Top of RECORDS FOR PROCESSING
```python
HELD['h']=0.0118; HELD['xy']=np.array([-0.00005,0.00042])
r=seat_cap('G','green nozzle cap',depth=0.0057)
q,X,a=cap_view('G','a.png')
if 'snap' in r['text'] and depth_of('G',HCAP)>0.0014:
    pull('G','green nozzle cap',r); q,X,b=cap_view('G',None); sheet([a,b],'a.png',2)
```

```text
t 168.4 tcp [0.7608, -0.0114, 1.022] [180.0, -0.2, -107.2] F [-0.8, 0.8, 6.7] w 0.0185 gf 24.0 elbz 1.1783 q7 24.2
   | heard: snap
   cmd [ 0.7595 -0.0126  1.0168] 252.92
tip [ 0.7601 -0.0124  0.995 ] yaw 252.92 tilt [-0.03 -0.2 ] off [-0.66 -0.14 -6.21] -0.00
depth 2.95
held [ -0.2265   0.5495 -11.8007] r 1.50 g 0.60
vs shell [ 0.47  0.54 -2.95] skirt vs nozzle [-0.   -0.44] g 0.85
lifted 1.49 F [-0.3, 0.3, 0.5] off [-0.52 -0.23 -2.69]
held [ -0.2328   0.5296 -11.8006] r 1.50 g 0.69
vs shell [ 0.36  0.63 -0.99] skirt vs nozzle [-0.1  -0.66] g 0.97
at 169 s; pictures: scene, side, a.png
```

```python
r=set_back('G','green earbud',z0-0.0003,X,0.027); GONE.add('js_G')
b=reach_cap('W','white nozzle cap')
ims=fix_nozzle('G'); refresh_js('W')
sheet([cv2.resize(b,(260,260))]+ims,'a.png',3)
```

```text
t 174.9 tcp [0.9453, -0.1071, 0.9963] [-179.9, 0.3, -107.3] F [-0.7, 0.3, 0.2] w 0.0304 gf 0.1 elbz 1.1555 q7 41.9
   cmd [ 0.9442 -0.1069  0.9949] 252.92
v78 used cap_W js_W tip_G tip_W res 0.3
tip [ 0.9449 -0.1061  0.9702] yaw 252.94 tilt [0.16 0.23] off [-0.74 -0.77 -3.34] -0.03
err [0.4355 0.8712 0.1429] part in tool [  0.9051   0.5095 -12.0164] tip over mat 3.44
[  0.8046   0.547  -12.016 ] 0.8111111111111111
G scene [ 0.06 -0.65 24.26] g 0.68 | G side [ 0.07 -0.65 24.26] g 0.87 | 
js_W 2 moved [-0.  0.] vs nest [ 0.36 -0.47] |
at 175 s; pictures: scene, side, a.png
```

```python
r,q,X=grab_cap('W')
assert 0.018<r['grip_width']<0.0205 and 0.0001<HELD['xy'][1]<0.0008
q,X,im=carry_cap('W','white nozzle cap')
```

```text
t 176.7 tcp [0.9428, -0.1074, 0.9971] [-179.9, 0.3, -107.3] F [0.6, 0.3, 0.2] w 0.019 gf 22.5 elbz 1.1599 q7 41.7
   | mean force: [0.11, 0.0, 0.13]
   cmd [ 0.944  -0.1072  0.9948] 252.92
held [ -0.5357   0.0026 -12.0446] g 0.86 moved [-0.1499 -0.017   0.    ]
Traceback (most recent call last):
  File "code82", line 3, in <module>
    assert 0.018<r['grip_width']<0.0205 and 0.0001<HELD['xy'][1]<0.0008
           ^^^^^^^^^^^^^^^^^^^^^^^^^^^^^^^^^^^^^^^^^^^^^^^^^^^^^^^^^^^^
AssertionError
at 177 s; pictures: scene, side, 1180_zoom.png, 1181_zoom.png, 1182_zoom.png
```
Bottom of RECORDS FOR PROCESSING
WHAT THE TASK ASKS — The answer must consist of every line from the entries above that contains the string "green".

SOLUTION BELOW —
r=seat_cap('G','green nozzle cap',depth=0.0057)
    pull('G','green nozzle cap',r); q,X,b=cap_view('G',None); sheet([a,b],'a.png',2)
r=set_back('G','green earbud',z0-0.0003,X,0.027); GONE.add('js_G')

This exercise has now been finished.